Ellen Pompeo was four when her mother died, at age 33. An article says “her five older siblings were dissolved in grief; her father.. was wracked by a sorrow he was unable to articulate.”
It was “a very, very vivid, painful memory,” Pompeo says. [From Anatomy of a Late Bloomer, by Judy Bachrach, Allure, Dec 2006 – a title referring to Pompeo’s hit tv series Grey’s Anatomy.]
But it was an experience that was never discussed.
“I come from a Catholic Irish-Italian family,” she says, “and that was something people don’t talk about. We were completely repressed.
“So it wasn’t something that was ever really dealt with. I wasn’t ever allowed to deal with it. I had to sort of figure it out for myself.”
Early work
By age 19, she knew she wanted to act, and half-heartedly tried modeling. “I didn’t really like it. I always felt I had too much to say. And I’m far too creative in my head to be satisfied with that.”
She got some work in commercials, but another article [The Week, Dec 8, 2006] commented, “Pompeo was so emotionally hamstrung by her early experiences that she drifted through dead-end acting jobs and relationships into her 30s.”

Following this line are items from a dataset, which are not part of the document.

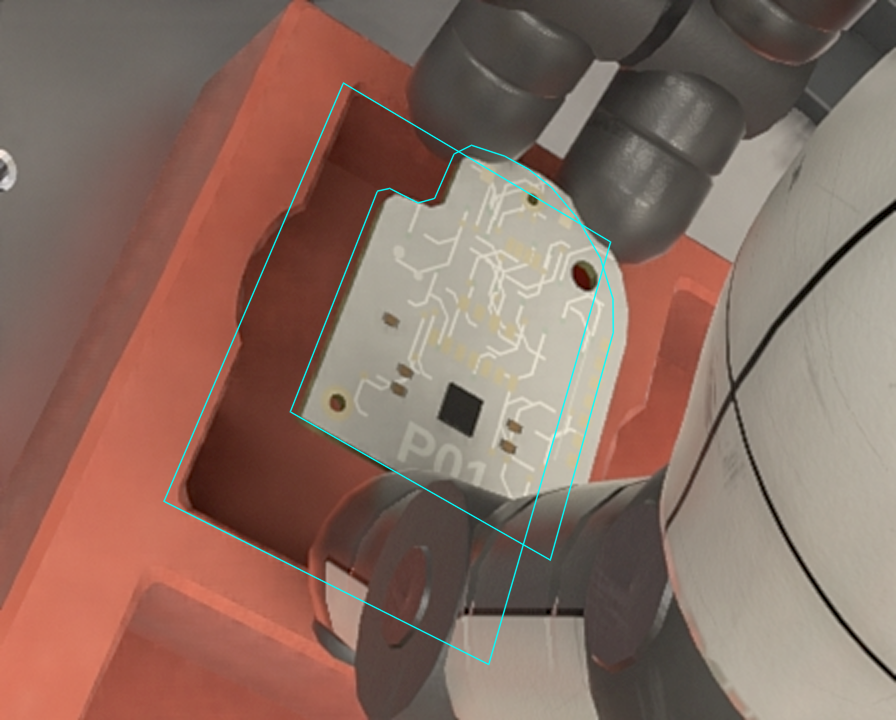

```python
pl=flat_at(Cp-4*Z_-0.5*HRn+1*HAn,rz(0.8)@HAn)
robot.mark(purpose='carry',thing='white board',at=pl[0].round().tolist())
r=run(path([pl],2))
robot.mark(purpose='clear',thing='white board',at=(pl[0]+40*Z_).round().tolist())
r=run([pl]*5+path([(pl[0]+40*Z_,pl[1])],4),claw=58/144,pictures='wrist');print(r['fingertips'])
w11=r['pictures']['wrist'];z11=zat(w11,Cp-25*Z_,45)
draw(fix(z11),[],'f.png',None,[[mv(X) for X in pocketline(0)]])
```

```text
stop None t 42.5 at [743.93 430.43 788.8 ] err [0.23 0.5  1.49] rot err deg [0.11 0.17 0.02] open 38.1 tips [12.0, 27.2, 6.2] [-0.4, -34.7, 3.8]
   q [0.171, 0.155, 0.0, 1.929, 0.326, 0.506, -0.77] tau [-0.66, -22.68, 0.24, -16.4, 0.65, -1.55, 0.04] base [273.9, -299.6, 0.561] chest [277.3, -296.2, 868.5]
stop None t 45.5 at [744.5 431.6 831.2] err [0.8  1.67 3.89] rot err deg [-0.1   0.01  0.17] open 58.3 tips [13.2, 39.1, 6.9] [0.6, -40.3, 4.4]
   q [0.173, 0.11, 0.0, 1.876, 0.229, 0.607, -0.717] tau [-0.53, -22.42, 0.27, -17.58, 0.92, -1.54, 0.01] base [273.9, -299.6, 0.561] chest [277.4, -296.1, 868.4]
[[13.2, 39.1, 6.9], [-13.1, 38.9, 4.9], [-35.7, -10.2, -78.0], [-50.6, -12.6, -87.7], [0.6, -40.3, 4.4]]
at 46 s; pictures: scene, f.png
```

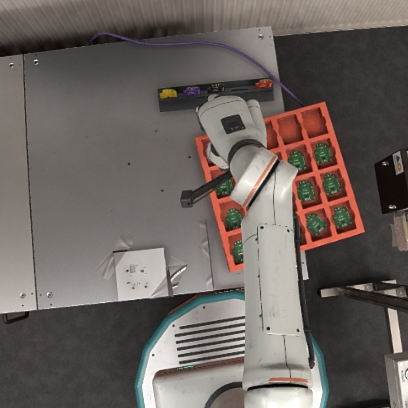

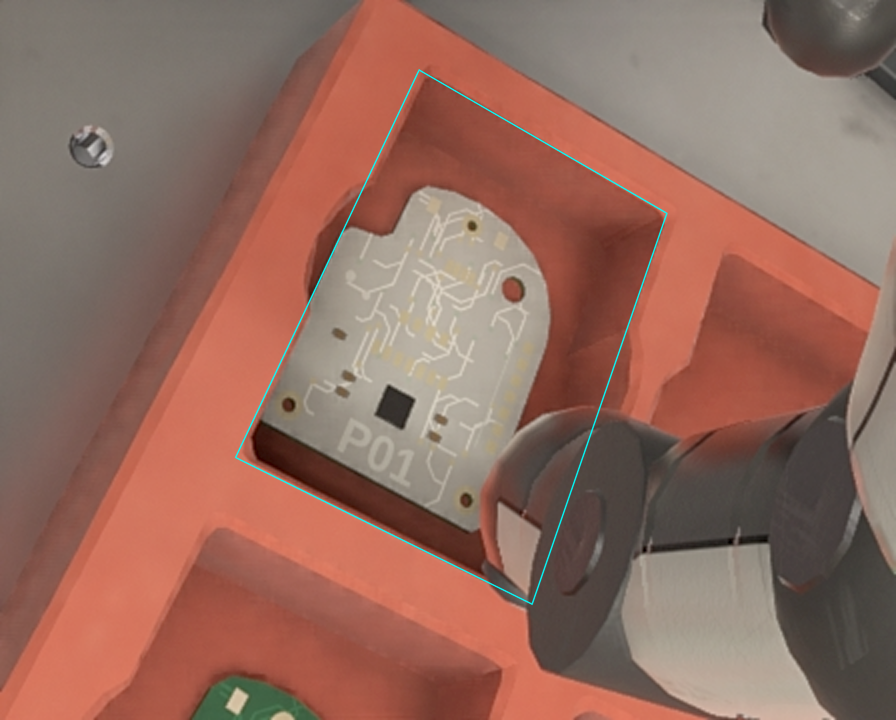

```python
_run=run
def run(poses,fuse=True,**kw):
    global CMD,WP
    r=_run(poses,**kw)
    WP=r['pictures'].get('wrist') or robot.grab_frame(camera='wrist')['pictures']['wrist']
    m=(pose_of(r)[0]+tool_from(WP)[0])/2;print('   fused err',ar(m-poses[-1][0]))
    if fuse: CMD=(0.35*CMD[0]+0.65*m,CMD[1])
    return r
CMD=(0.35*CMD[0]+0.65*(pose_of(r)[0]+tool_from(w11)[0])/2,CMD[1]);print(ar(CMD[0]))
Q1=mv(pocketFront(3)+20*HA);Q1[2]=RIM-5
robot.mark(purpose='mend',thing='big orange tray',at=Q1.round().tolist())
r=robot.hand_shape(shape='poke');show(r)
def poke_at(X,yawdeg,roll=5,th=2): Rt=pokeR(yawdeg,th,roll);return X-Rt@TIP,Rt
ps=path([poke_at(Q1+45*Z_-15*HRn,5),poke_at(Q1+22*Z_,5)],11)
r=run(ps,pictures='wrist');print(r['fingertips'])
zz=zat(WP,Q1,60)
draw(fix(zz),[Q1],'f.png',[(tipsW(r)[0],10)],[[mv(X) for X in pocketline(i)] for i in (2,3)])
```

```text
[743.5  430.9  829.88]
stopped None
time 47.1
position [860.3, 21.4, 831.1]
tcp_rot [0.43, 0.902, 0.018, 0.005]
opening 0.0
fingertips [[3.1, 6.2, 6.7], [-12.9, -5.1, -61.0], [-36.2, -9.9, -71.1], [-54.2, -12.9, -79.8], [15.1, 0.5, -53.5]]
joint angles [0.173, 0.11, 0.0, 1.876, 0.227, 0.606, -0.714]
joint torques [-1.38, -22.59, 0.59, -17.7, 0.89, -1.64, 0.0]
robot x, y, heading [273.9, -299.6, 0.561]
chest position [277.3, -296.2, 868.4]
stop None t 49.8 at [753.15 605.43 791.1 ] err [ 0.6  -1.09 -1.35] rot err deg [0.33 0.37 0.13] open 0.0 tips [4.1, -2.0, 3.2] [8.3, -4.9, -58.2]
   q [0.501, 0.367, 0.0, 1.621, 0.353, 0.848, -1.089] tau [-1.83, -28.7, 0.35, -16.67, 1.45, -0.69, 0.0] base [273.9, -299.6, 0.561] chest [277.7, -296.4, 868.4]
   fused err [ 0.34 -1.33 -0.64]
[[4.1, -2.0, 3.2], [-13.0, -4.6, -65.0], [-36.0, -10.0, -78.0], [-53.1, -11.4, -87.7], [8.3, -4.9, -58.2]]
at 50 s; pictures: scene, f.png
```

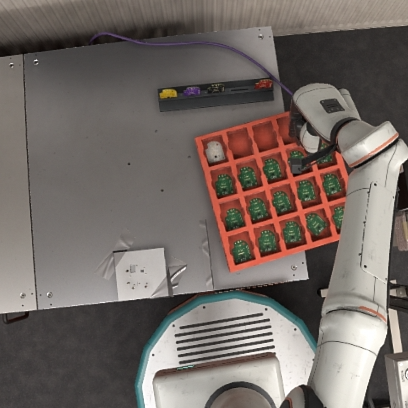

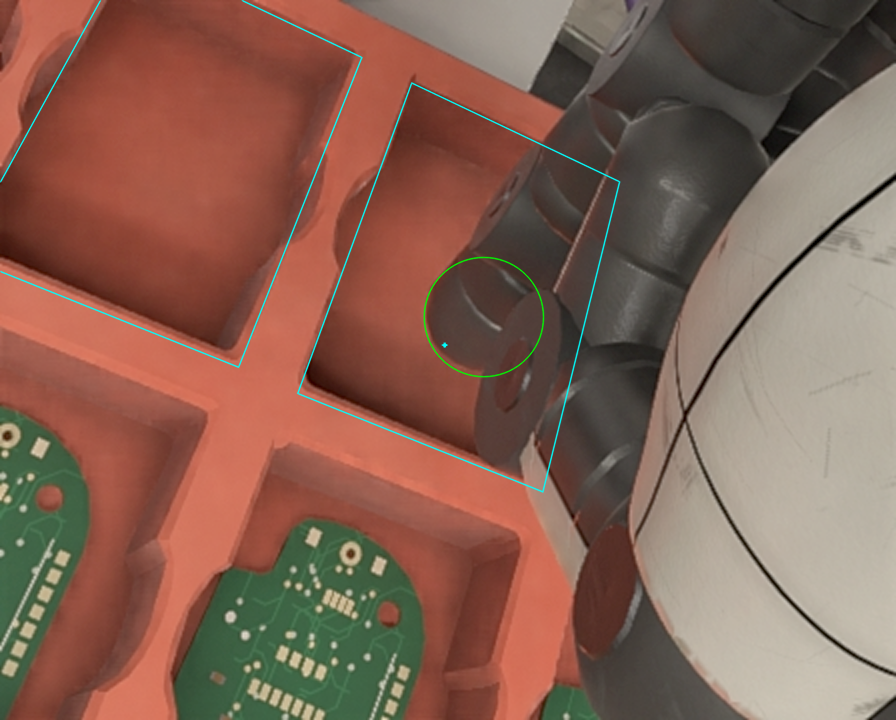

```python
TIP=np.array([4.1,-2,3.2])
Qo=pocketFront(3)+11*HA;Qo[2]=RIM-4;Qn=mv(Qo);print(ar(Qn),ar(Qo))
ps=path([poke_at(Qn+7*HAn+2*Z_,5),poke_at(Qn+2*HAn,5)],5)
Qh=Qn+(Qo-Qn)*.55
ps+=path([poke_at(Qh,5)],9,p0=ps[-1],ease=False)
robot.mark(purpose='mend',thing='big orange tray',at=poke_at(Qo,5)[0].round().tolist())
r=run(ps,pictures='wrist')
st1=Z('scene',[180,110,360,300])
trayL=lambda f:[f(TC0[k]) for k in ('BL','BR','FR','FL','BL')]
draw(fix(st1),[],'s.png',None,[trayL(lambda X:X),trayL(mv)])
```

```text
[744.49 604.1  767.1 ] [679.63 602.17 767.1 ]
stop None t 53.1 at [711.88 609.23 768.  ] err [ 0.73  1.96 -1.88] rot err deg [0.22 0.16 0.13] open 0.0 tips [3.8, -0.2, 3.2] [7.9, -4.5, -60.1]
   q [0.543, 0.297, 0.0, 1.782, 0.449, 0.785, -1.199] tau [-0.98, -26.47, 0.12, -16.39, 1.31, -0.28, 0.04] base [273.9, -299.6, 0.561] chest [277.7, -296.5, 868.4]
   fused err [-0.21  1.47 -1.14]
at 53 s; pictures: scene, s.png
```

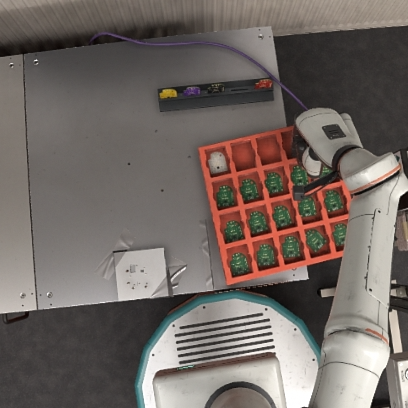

Success came at the right time
In the Allure article, she notes, “Clearly my life hasn’t been easy, but a lot of people’s lives haven’t been easy… In fact, I’m really grateful for my life.
“It has given me the strength and tenacity. Even though I only reached success at this age [36] – I’m really much better off this way.
“I think I’m much more equipped to deal with these things now. Had these things happened to me when I was 20 years old, I would have made a real ass out of myself.”
Many actors access difficult memories
As I mention in my article Actors and Addiction, William H. Macy once commented,
“Nobody became an actor because he had a good childhood.”
While that may not be literally true, many actors (and other people too, of course) have had painful lives – in childhood or later – and may use substances like drugs and alcohol to cope.
Taking a hard look at your emotional intelligence and taking care of yourself can pay off for anyone, but especially artists such as actors who are so dependent on accessing and using emotion.
Leonardo DiCaprio once said, “There’s a quote that will be instilled in me always – ‘Pain is temporary; film is forever’ – meaning that whatever you’re going through in your personal life, you have to channel that into what you’re doing.
“In film, if you don’t go where you need to go, you’ll never get another chance to burn it into the public world forever.”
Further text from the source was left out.